Back some years ago when I lived in Pennsylvania, my ex-wife and I asked an artist friend to create a piece reminiscent of a Midwestern evening. He returned with a simple painting: an empty corn crib silhouetted against an autumn sunset.

It seems the thing we missed most, living in the quiet green shadow of Mount Nittany, was the way twilight lingers over the flatlands. Everything is just a matter of perspective.

Yeah, yeah—not much of a revelation there.

But many of us forget a couple of important things. First, the life of a community is made up of perspectives—issues understood from many sides, with few concrete rights or wrongs.

Granted, there are a few moral absolutes. Murder, fraud, the music of Mariah Carey, the films of Jim Carrey, the New York Mets and Oprah--all wrong.

Secondly, not all perspectives count the same.

From an expert’s point of view, the work of art created by our buddy hardly bears up to scrutiny. His brush expressed nothing more than an old crib with a day waning behind it. There’s no allegorical depth, no real meaning—except to those who longed for a reminder of their own past.

From a resale perspective, the experts would be right.

If I wished to fight about it, though, I might dig in my heels and spout some ready lines about American primitivism, some spurious ties to Grant Wood’s American Gothic or whatever—I’ve been involved in enough pointless debates to wing it for awhile.

Writing about the art of war, Sun Tzu admonished military leaders to know themselves as well as their opponents. He believed success was, in part, a matter of brutal honesty. Too often, though, we hear from those who refuse to budge from a personal or partisan perspective. Politicians with little real expertise in some complex issue will dismiss options that differ from their own desires.

As Groucho Marx’s character Rufus Firefly said, “whatever it is, I’m against it.”
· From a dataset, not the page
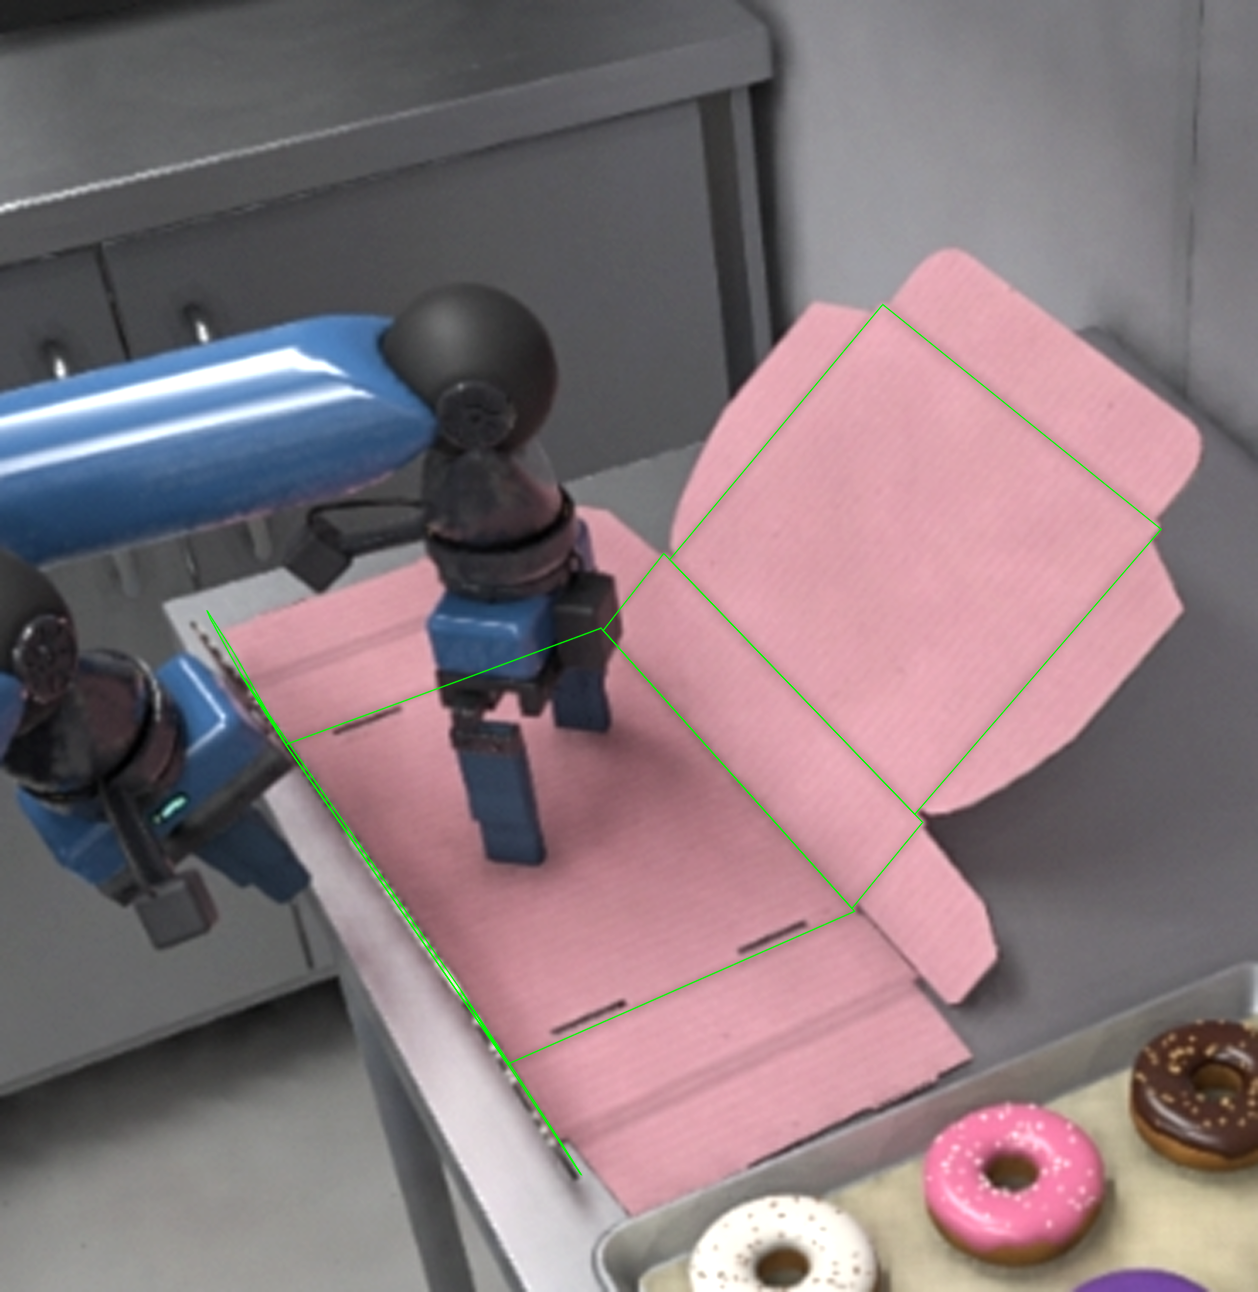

So if honesty with oneself is a guide, I must confess that Carrey isn’t such a bad actor. In fact, he carried Man on the Moon. The 1969 Mets inspired a nation. And Oprah...no, I can’t do it.

The point is, by clinging hard and fast to ill-informed positions, some people willingly mislead themselves and others.

Why are the County Commissioners opposed to a drag strip? Certainly it’s not because of unclear language on the petition—that’s just a legal matter. Perhaps they’re digging in their heels, perhaps they have sound fiscal reasons. But if the commissioners (and those in favor of the track, for that matter) aren’t honest with themselves about the source of their opposition, it’s bound to be a poor decision.

Granted, a strip of asphalt is not enough to fill Kimball’s storefronts. But a community hears, appreciates and tries to understand its citizens and all of their opinions. An honest community puts its faith in informed perspectives, above the stubborn.

Then again, it’s always possible to wing it.